You did everything you could to make our privileged, happy lives possible: you ran and hid from Japanese soldiers during the War; you fled your small Teochew village to Hong Kong to pursue a better life; you endured and fought bitter poverty without ever being bitter about it; you worked hard at several jobs; you pushed your children in all the right ways; you followed your eldest children to a cold, foreign place; you took away the need for paid daycare by turning your suburban semi-detached into a place for goofy grandchildren; you loved us all in your quiet way right till the end.

I miss you so much already. May you rest in peace.

9 Responses:

  1. Leslie Says:

    Oh my gosh.

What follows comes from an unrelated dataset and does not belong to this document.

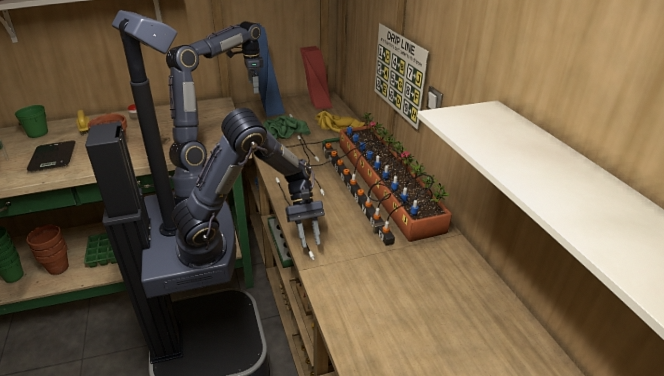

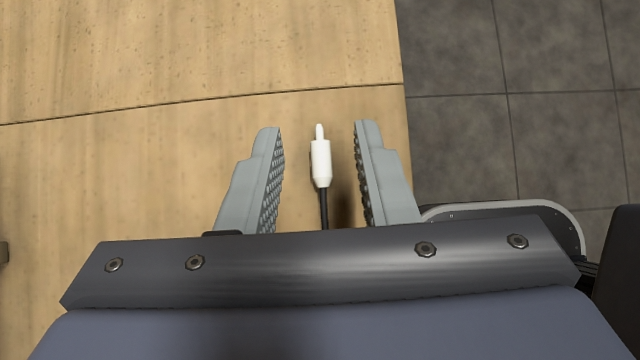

I’m so sorry to hear about your grandfather’s passing. It seems like he has left behind a wonderful legacy.

    Take care of yourself, stay strong, and continue to find comfort in the love/support of your family.

  2. gino Says:

    Easy for me to say don’t grieve, but, remember what we have been taught: the Ancestors are all around us, with us all the time, we ask for their intercession on our behalf, we remember them and keep their presence close to us . . . . He lived a good life in this world, and now looks upon us from the realm of those who have gone before us. It’s up to us to keep that connection alive.

  3. reesie Says:

    The way it happened is the way it happened. Don’t agonize over would’ve, should’ve, could’ve. That’s not what your gunggung would have wanted. I think he looked back on his life and the decisions he made and did not regret anything. He saw his family loving him and supporting him and felt at peace. I send you much love in your time of pain and grief. Know that he smiles on you.

  4. Surabhi Says:

    My thoughts are with you dear. Let it all out.

  5. gnome G Says:

    Oh Adrienne! I am so very sorry to hear of your grandfather’s passing. This post spoke to me on a very real level…I remember going through a similar time with my paternal grandfather. I’m tearing up for you and your family’s loss. Your post was a wonderful tribute to the wonderful man you were lucky to have for your Gung Gung.

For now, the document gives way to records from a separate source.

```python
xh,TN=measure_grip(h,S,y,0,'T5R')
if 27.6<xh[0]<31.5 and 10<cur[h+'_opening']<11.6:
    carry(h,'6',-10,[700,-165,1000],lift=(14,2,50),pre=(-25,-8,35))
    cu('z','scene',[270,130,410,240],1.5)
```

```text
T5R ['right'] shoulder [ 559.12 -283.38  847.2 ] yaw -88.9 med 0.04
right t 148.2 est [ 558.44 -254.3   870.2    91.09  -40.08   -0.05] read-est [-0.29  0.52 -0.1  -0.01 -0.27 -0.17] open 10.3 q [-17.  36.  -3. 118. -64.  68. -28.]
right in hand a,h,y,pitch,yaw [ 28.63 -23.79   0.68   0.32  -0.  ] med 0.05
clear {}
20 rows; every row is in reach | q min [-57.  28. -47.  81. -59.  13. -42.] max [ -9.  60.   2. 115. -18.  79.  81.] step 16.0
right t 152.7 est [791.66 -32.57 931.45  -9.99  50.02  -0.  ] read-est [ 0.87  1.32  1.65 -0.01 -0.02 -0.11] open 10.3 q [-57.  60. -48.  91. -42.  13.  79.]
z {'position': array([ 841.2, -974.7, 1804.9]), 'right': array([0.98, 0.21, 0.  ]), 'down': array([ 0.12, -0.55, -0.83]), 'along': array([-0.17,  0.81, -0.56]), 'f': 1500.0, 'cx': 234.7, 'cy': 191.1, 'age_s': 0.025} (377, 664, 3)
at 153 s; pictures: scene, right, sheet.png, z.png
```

    Hugs to you. I’m sorry.

  6. kooletz Says:

    oh no ..i’m so sorry. 🙁 i remember feeling the exact same way when my grandmother passed away. i wish you comfort, stength and peace in this trying time. take care

  7. red wings Says:

    i’m so sorry… you know he’s in a better place now, but at the same time you just wish he was here anyway…

    my condolences…

    as for your trip to nyc next week, i only feel comfrotable recommending three things: shopping, food and gay bars. The last i’m not sure how interested you’ll be in. hahaha. Foodwise, standouts in my head include: Tia Pol, D’or Ahn, Asia de Cuba, Joe’s Shanghai, Hasaki, takahachi, green boa, momofuku, samalitas, trader joe’s and a bunch of other places depending on how much i willing to spend. Shopping wise lower east side and meat packing for relatively expensive high design items. well hopefully you’ll let me know when you do get here, even meet me for drinks if you would like. hope that helps!

  8. Mariko Says:

    ohh girly, this entry got me teary-eyed, it reminded me a lot of when I lost my grandfather. I know its hard and its never easy! When I was 17 and in japan my grandfather was in the hospital and the by the time I went to see him it was at a point where he could barely speak. They gave him a sign with faces on it he could point to, like… hungry, happy, sad, bathroom… it was really hard for me to see him, someone I looked up to all my life. Someone that nurtured my artistic side since he was an artist. I was really upset about it for a long time, I still am…but I find that now he is alive even though he is not here. I am living life and taking on some of his artistic qualities, I can see parts of him throughout my whole family…and I think from what you have written you have realized that already ^_^. Sometimes memories are the sweetest gift!

  9. tim Says:

    My condolences. I went through a similar situation with my grandmother a few years ago. These things, they sting. Good luck with your last bit of law school.